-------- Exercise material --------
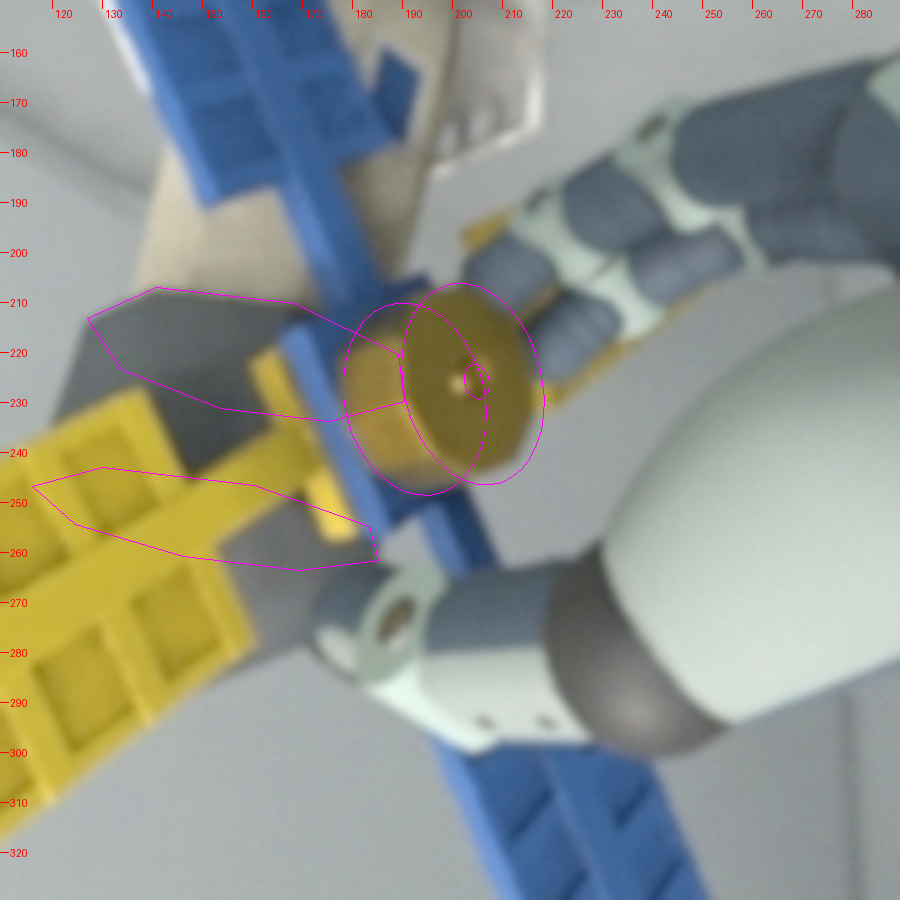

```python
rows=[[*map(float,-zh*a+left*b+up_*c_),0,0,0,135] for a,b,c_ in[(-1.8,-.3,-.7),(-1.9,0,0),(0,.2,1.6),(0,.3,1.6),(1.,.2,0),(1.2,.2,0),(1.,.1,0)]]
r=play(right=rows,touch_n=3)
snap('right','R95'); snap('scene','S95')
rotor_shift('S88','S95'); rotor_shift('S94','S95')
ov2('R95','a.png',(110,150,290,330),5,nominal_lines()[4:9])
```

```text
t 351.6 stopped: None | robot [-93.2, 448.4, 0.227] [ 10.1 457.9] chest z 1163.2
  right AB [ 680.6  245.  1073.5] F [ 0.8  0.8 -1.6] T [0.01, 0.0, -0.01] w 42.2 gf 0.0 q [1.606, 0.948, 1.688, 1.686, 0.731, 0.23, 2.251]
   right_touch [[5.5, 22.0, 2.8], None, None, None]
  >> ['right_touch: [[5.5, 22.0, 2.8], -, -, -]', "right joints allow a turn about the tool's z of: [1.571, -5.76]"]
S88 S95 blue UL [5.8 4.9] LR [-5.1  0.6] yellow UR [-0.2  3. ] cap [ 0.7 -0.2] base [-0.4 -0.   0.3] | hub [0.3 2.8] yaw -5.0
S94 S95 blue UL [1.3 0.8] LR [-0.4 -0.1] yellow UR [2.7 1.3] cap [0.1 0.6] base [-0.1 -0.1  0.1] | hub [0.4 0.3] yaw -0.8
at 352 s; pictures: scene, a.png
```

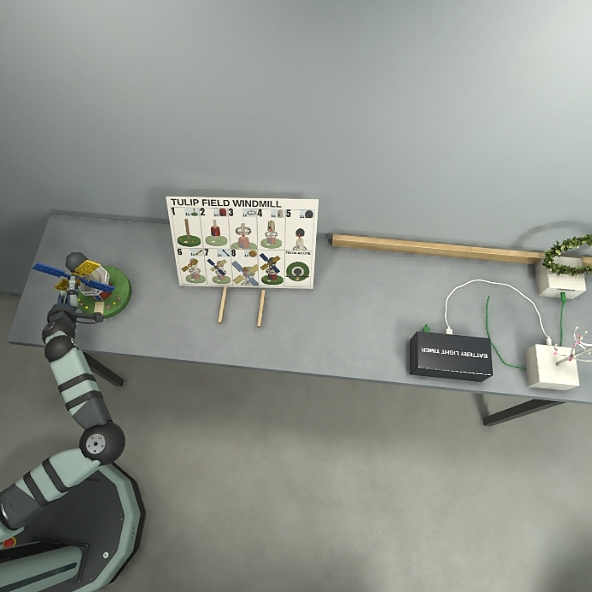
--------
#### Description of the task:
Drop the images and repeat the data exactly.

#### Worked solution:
```python
rows=[[*map(float,-zh*a+left*b+up_*c_),0,0,0,135] for a,b,c_ in[(-1.8,-.3,-.7),(-1.9,0,0),(0,.2,1.6),(0,.3,1.6),(1.,.2,0),(1.2,.2,0),(1.,.1,0)]]
r=play(right=rows,touch_n=3)
snap('right','R95'); snap('scene','S95')
rotor_shift('S88','S95'); rotor_shift('S94','S95')
ov2('R95','a.png',(110,150,290,330),5,nominal_lines()[4:9])
```

```text
t 351.6 stopped: None | robot [-93.2, 448.4, 0.227] [ 10.1 457.9] chest z 1163.2
  right AB [ 680.6  245.  1073.5] F [ 0.8  0.8 -1.6] T [0.01, 0.0, -0.01] w 42.2 gf 0.0 q [1.606, 0.948, 1.688, 1.686, 0.731, 0.23, 2.251]
   right_touch [[5.5, 22.0, 2.8], None, None, None]
  >> ['right_touch: [[5.5, 22.0, 2.8], -, -, -]', "right joints allow a turn about the tool's z of: [1.571, -5.76]"]
S88 S95 blue UL [5.8 4.9] LR [-5.1  0.6] yellow UR [-0.2  3. ] cap [ 0.7 -0.2] base [-0.4 -0.   0.3] | hub [0.3 2.8] yaw -5.0
S94 S95 blue UL [1.3 0.8] LR [-0.4 -0.1] yellow UR [2.7 1.3] cap [0.1 0.6] base [-0.1 -0.1  0.1] | hub [0.4 0.3] yaw -0.8
at 352 s; pictures: scene, a.png
```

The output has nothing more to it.